A las cinco y media abre la churrería. Pero, a esas horas, sólo entran los últimos supervivientes de la noche. Parece un puerto para náufragos que acabaron la juerga a la deriva.  Es el refugio de los que se resisten a abandonar la partida, de los que le piden una prórroga al juego, de los que aún no distinguen la aurora que viene de la noche que se va. Casi todos son jóvenes. Algunos, aturdidos, con las caras desvaídas, como púgiles sonados al borde del fuera de combate, sostienen, apoyados en la barra, el último cubata con desgana; otros, excitados por el alcohol, con la tez colorada, toman café y chupitos de licores mientras brindan ostentosamente, entre unas risas cuya causa sólo ellos conocen. Hay quien ávidamente repara, con la masa churrera o las tostadas, los agujeros que las horas de ayuno y el alcohol hacen en los adentros. Algunas muchachas les acompañan, mientras otras han optado por sentarse a las mesas y posan en el suelo sus pies descalzos, desertores de los zapatos de tacón que se han quitado. Casi todas tienen la cara un poco demacrada, perdido hace horas el falso lustre del maquillaje, y las piernas cansadas. Algunas lucen carreras en las medias y el pelo lacio por la humedad o mojado por la lluvia.
El agua cae fuera por cortinas. Los que hacen intento de salir vuelven a entrar apresuradamente, resoplando y quejándose del aguacero. El único valiente que sale, y aguanta un rato fuera, es para vomitar apoyado en la pared.
Cuatro madrugadores entran bufando y renegando del día. Han salido de un todo terreno verde que aparcó bruscamente junto a la entrada. Van abrigados. Por su vestimenta, en la que predominan los ocres y los verdes, e incluso el camuflaje, son cazadores que salen hacia alguna de las monterías finales de la temporada. Se quejan del temporal y se preguntan si el gancho no se suspenderá.
A los cinco minutos llega otra cuadrilla que sólo por las caras, que no por los atuendos y las quejas, se diferencia de la primera. Se saludan, todos son conocidos.

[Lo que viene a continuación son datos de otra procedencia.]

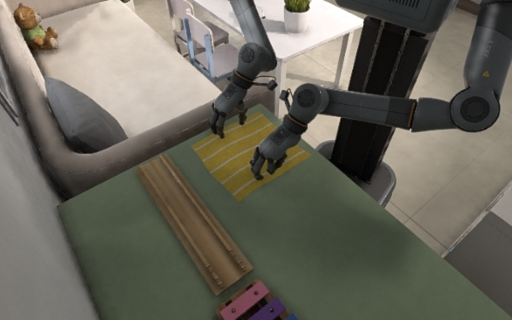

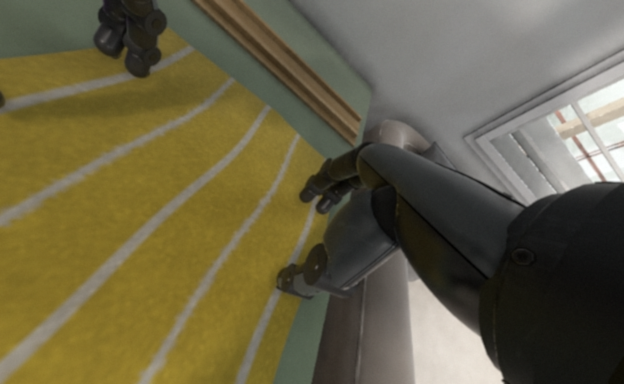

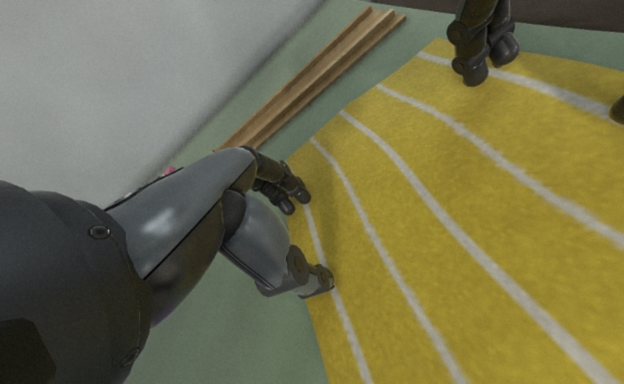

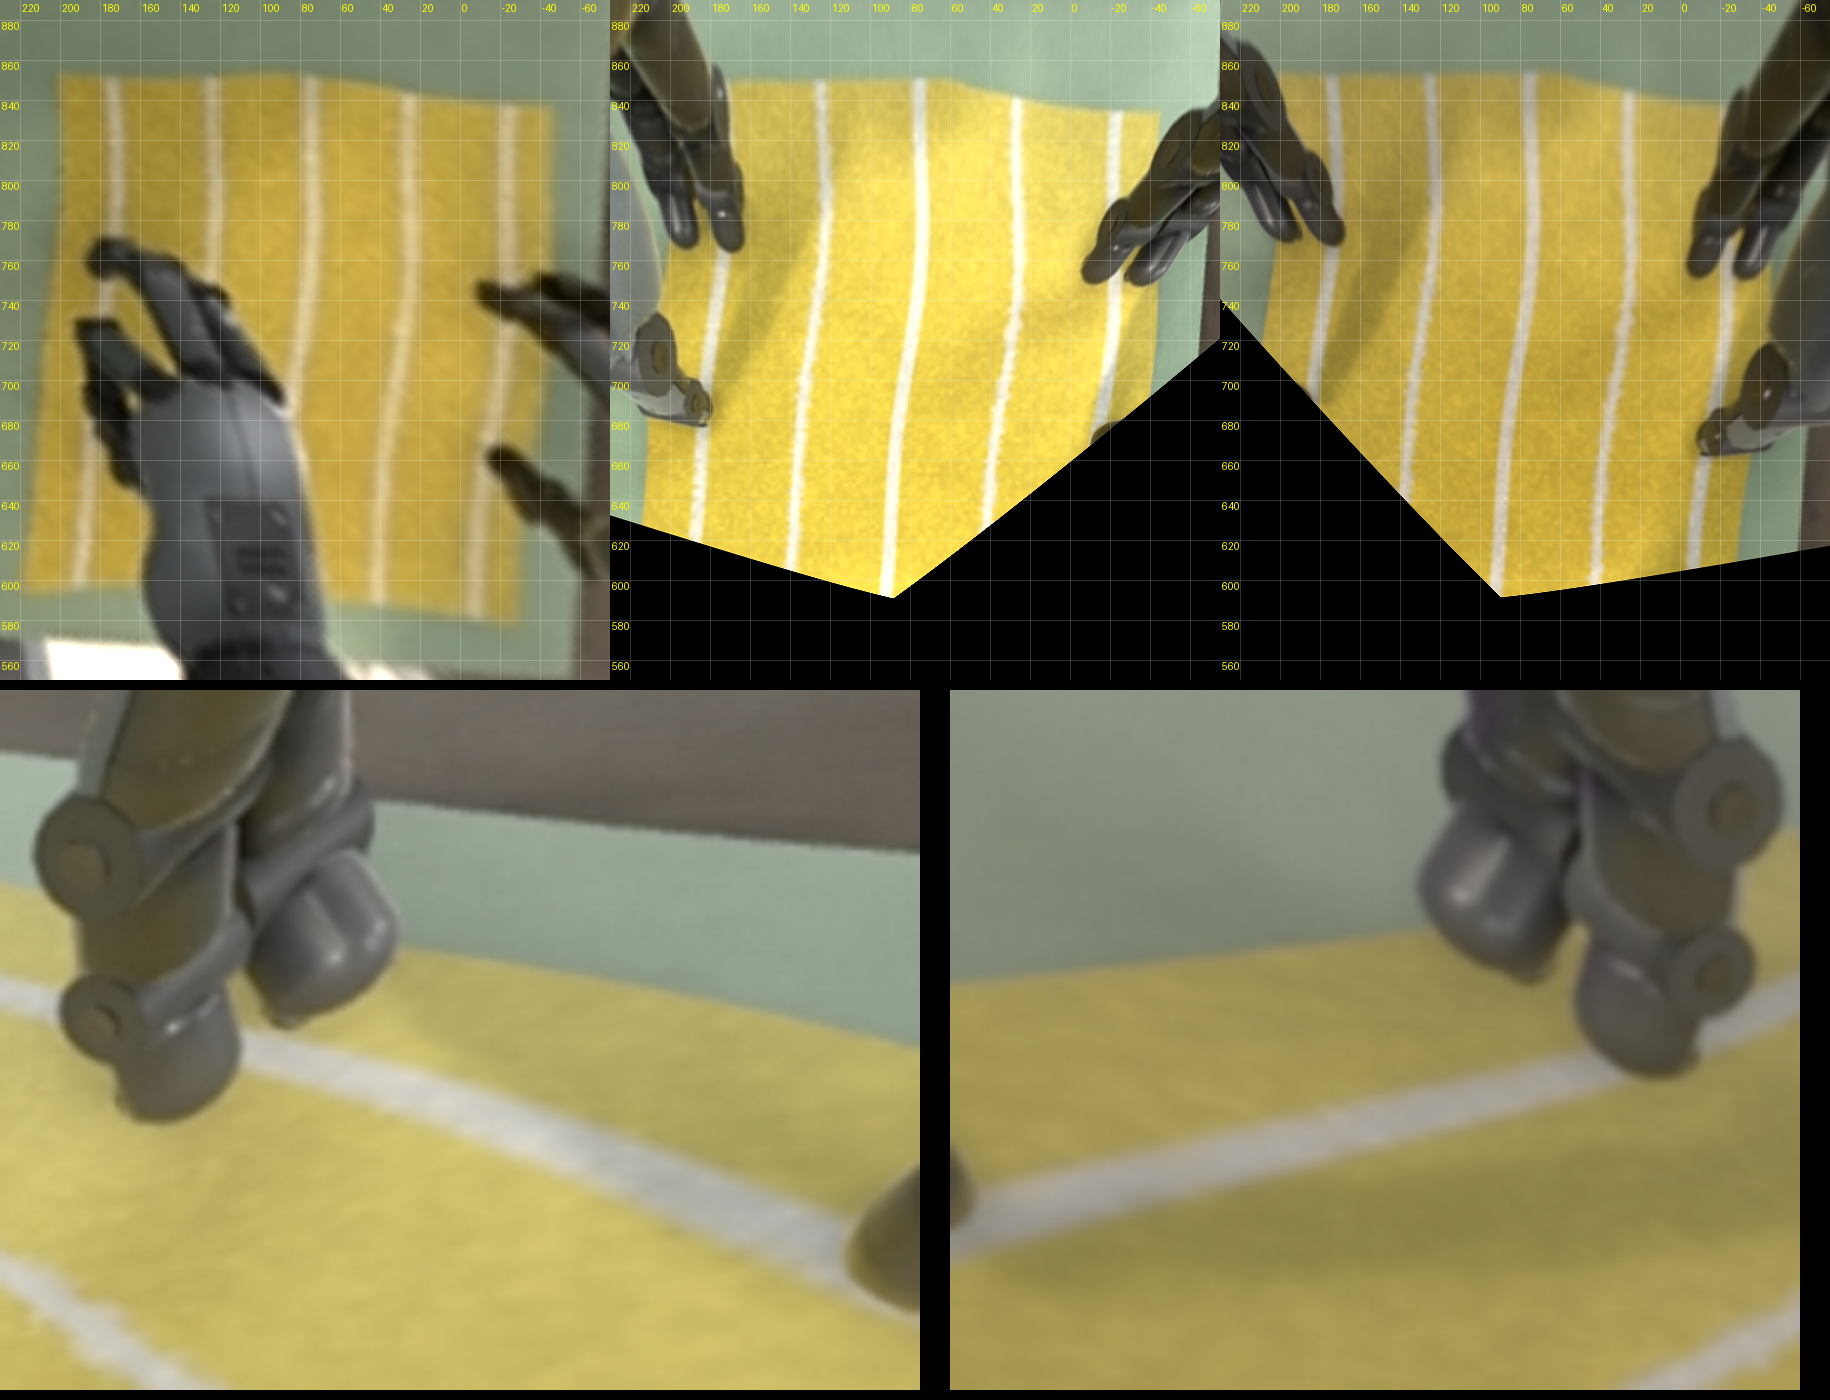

Piden tostadas con jamón y tomate, café con leche casi todos, aunque, algunos, despachan la suya con cerveza. Discuten sobre si subir o no subir al coto, hacen llamadas, gesticulan y, mientras se deciden y cambian opiniones, dan tiempo al tiempo tomando, en hermandad improvisada, unas copas de orujo.
Termina de amanecer. Cesa el jarreo de agua. El día queda neblinoso, con un chirimiri tan fino que parece no mojar pero que, a la larga, empapa.
En un instante, con la ilusión recuperada, pagan los cazadores y salen enseguida esperanzados por la tregua que el día parece dar. Se dirigen diligentes a sus coches y con brillantes arrancadas salen hacia sus cazaderos en una especie de maniobra rápida y disciplinada, casi militar.
Los trasnochadores, sin embargo, van saliendo, más lentamente, con desgana, como si la luz del día, ya definitiva, les ofendiera, por más gris que sea la mañana. Y se despiden del mate de la noche oscura, donde cualquier brillo destaca, y se pierden perezosamente en varias direcciones camino de sus casas, seguramente en busca de la ansiada cama. El día disipa los deseos, los sofoca, y acaba, como siempre, con los efímeros sueños de una noche más.